Die bosnischen Politiker erkannten die
Explosivität der Debatten und bemühten sich von
nun an - zusammen mit einigen führenden
Linguisten -, eine eigenständige, für ihre
Vielvölkerrepublik angemessene Sprachpolitik zu
formulieren. Um die bosnische Sprachvarietät aus
dem Zusammenhang des serbisch-kroatischen
Sprachstreits zu lösen, in dem sich die Sprache
zu einem wesentlich nationalen Symbol entfaltete,
lehnten es die Bosnier ab, den Begriff der
Varianten auf die Sprachsituation ihrer Republik
anzuwenden.
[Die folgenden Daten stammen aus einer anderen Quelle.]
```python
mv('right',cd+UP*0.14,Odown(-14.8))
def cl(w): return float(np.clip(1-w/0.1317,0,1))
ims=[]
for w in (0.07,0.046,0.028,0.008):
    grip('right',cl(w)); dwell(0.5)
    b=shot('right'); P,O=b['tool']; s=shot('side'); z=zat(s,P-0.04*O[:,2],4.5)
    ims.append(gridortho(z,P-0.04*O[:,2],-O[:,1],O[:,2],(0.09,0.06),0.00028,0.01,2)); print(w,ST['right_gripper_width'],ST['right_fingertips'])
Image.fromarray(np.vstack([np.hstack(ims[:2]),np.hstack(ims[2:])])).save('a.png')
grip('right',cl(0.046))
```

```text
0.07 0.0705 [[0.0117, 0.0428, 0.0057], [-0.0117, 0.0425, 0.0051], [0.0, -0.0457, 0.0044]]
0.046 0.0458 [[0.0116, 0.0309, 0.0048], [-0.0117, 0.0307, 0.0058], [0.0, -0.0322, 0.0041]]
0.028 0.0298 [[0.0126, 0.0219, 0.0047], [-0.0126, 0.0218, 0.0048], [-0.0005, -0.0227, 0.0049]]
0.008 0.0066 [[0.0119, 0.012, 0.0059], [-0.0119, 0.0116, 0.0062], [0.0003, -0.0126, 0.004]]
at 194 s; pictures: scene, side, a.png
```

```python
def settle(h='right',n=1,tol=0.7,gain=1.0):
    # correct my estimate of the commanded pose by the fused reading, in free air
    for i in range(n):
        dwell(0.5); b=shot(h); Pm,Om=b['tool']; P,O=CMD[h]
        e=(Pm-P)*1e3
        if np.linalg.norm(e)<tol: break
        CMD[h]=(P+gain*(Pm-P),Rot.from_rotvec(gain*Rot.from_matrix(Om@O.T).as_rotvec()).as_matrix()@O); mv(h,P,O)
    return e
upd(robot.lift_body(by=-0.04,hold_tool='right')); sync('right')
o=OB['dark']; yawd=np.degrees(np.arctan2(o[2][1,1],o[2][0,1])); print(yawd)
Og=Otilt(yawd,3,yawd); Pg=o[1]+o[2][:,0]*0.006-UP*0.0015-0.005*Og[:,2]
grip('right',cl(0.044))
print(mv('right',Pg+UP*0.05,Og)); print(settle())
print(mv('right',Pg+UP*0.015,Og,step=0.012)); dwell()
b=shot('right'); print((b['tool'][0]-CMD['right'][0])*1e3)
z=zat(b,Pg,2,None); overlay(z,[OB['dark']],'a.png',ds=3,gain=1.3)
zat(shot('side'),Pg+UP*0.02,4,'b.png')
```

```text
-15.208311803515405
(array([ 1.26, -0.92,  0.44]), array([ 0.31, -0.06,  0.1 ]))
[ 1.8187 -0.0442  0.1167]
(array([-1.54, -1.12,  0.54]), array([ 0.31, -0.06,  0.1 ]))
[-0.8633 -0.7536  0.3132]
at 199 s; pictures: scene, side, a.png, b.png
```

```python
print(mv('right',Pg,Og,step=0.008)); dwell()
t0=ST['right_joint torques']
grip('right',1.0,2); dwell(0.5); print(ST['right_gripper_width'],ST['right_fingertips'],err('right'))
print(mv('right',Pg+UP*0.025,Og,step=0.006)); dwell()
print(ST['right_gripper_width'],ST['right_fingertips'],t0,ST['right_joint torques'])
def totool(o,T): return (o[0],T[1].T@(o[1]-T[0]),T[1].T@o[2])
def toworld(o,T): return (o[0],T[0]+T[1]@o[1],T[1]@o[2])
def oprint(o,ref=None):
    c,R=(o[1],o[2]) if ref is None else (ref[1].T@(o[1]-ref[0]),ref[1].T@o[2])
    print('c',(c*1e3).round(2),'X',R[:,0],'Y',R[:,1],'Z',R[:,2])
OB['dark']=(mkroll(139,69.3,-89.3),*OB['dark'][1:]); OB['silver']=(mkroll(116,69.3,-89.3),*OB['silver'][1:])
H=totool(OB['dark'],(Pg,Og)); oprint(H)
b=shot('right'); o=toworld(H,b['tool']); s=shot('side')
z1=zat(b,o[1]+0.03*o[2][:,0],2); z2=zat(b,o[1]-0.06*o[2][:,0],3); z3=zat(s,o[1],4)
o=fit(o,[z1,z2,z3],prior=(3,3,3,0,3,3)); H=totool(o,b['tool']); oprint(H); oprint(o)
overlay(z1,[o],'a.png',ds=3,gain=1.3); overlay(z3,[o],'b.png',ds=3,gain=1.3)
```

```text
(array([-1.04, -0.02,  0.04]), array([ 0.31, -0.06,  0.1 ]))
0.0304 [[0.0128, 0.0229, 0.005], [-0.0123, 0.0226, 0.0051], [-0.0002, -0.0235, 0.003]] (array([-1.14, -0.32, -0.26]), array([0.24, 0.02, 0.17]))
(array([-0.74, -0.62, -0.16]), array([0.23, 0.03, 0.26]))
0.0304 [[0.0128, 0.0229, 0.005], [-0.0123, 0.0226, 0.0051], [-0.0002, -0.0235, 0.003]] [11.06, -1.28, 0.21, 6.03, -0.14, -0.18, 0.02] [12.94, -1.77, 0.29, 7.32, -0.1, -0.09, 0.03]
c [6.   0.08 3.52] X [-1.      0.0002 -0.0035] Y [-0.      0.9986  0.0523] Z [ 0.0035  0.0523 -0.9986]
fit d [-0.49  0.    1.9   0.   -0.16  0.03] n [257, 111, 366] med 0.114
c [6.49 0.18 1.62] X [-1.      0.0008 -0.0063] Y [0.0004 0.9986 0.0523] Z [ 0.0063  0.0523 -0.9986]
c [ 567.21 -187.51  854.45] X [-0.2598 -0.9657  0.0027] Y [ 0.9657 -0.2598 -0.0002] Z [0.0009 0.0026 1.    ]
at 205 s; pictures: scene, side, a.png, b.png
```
Stattdessen wurde ein Modell des
"bosnisch-herzegowinischen
standardsprachlichen Ausdrucks"
ausgearbeitet, das Offenheit gegenüber den
Varianten aus den Nachbarrepubliken, zugleich
aber auch die Förderung spezifisch bosnischer
Sprachcharakteristika beinhaltete. Toleranz wurde
als oberstes sprachpolitisches Prinzip
postuliert. Trotz dieser immer wieder
proklamierten Toleranz kam es nicht zu einer
tiefgreifenden Debatte über Widersprüche und
Mängel des sprachpolitischen Konzeptes bzw. der
sich aus ihm ergebenden Praxis, auch deshalb
nicht, weil man die Grundsätze der Sprachpolitik
praktisch zum Heiligtum erklärte.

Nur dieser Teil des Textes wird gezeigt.